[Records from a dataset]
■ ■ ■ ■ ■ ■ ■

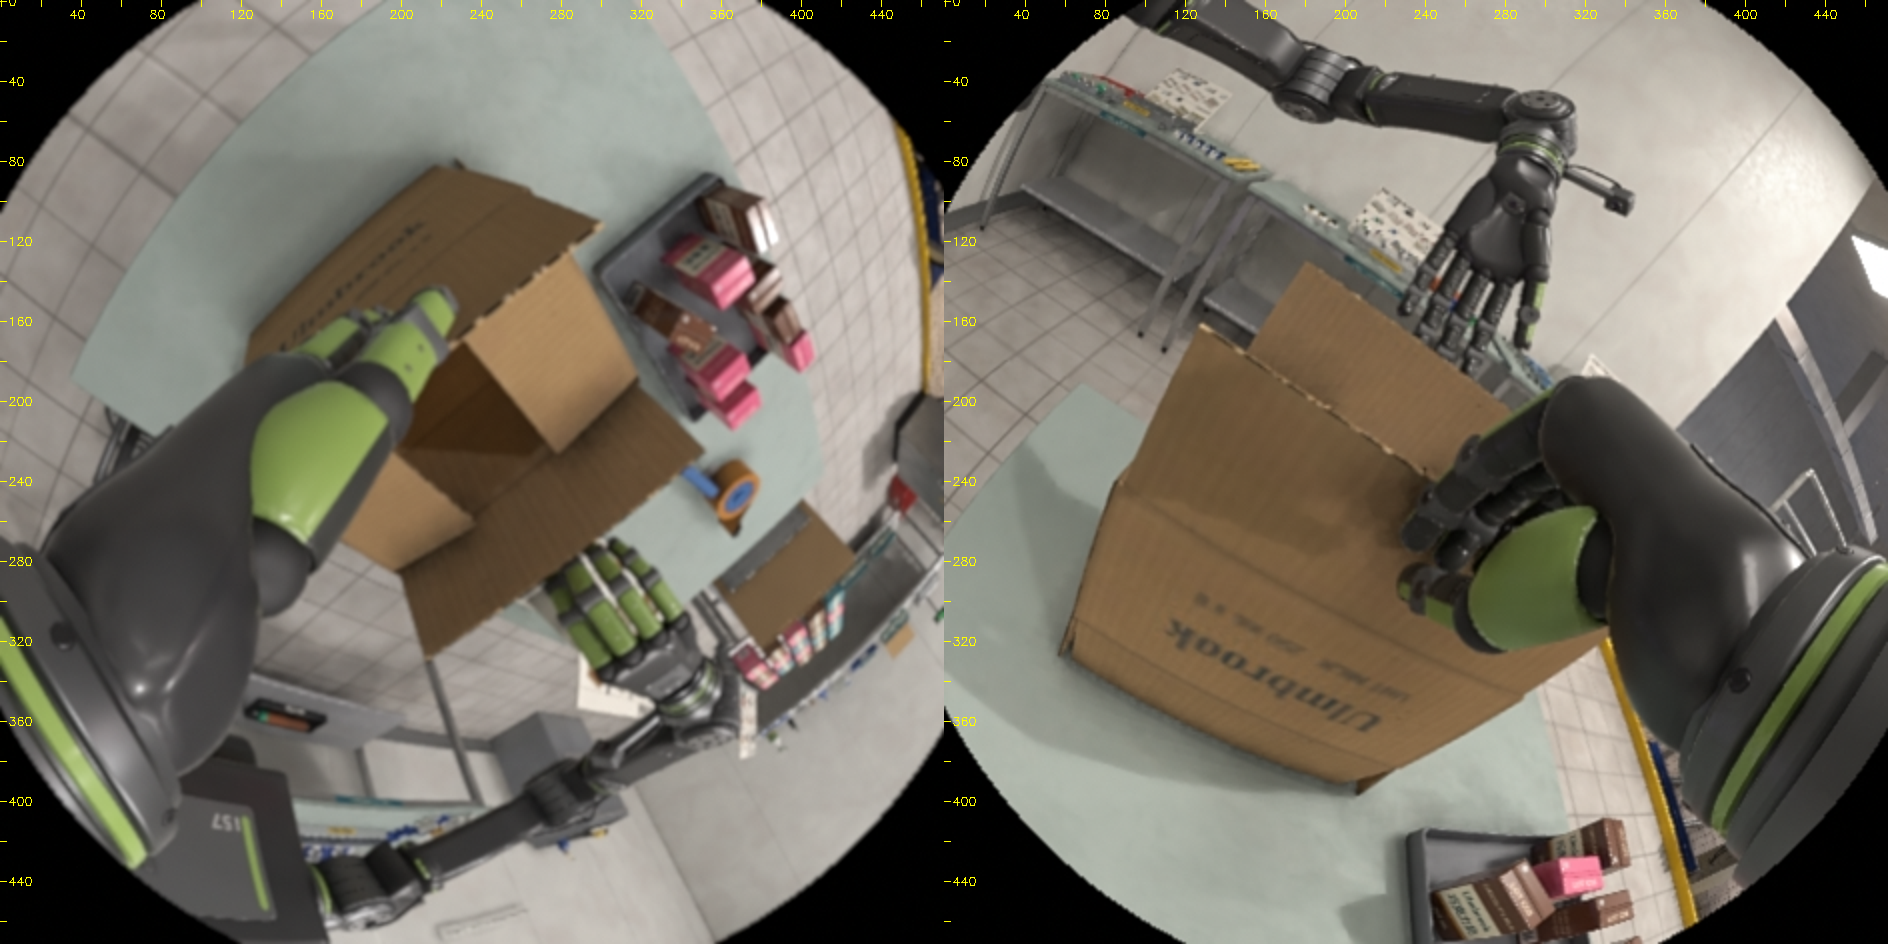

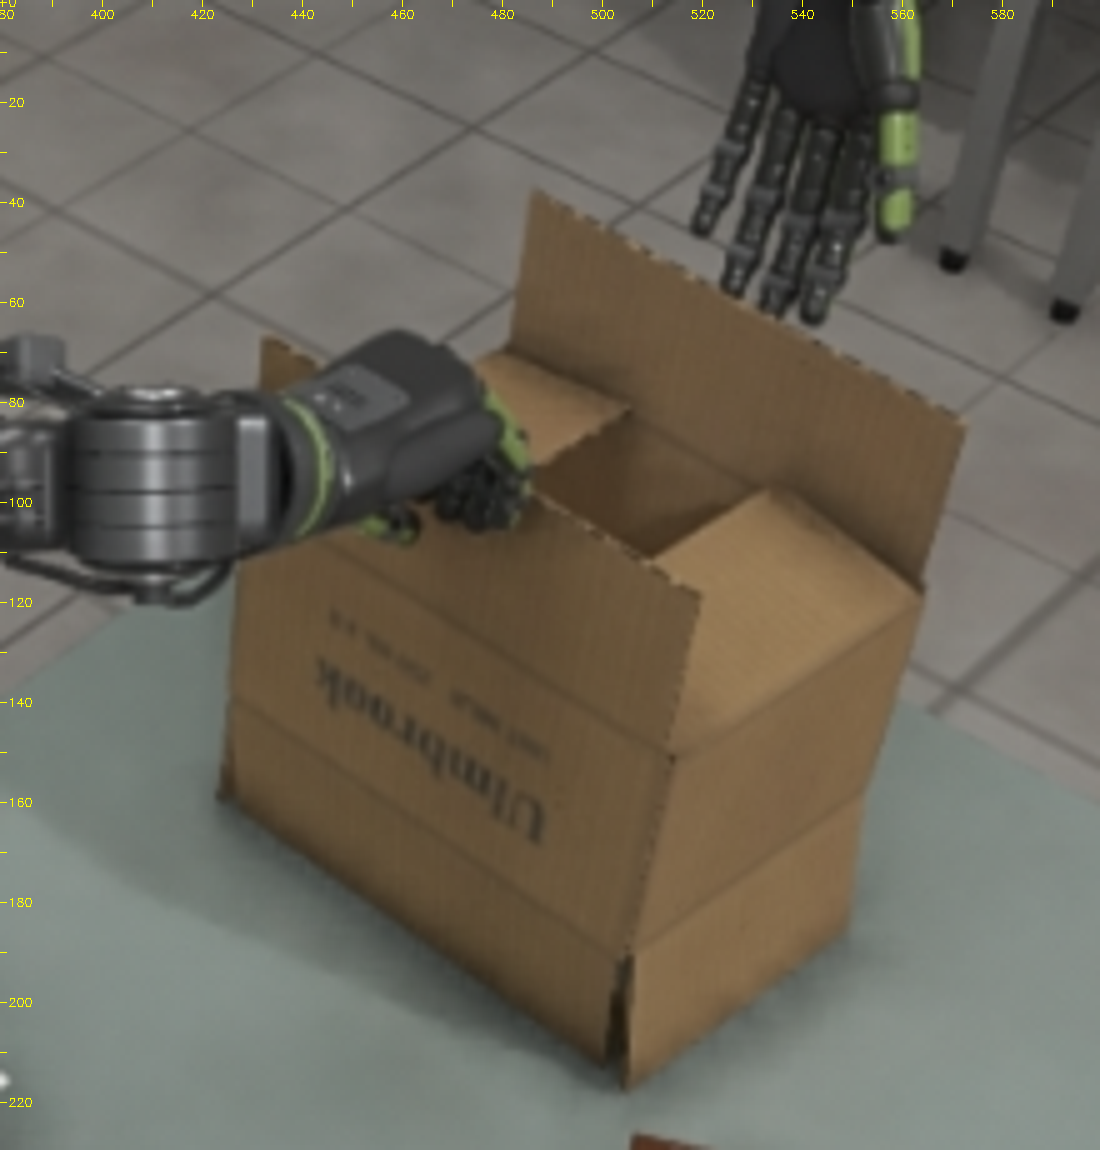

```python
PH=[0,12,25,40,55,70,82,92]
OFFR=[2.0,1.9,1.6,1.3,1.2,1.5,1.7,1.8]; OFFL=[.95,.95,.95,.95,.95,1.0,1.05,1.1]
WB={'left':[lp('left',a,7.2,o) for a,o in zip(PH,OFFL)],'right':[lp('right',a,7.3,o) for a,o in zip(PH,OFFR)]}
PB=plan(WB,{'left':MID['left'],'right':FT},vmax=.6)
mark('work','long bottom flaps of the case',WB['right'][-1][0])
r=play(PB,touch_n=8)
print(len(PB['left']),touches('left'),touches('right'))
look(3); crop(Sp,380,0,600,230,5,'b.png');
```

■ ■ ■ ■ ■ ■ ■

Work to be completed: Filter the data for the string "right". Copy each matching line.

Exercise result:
WB={'left':[lp('left',a,7.2,o) for a,o in zip(PH,OFFL)],'right':[lp('right',a,7.3,o) for a,o in zip(PH,OFFR)]}
PB=plan(WB,{'left':MID['left'],'right':FT},vmax=.6)
mark('work','long bottom flaps of the case',WB['right'][-1][0])
print(len(PB['left']),touches('left'),touches('right'))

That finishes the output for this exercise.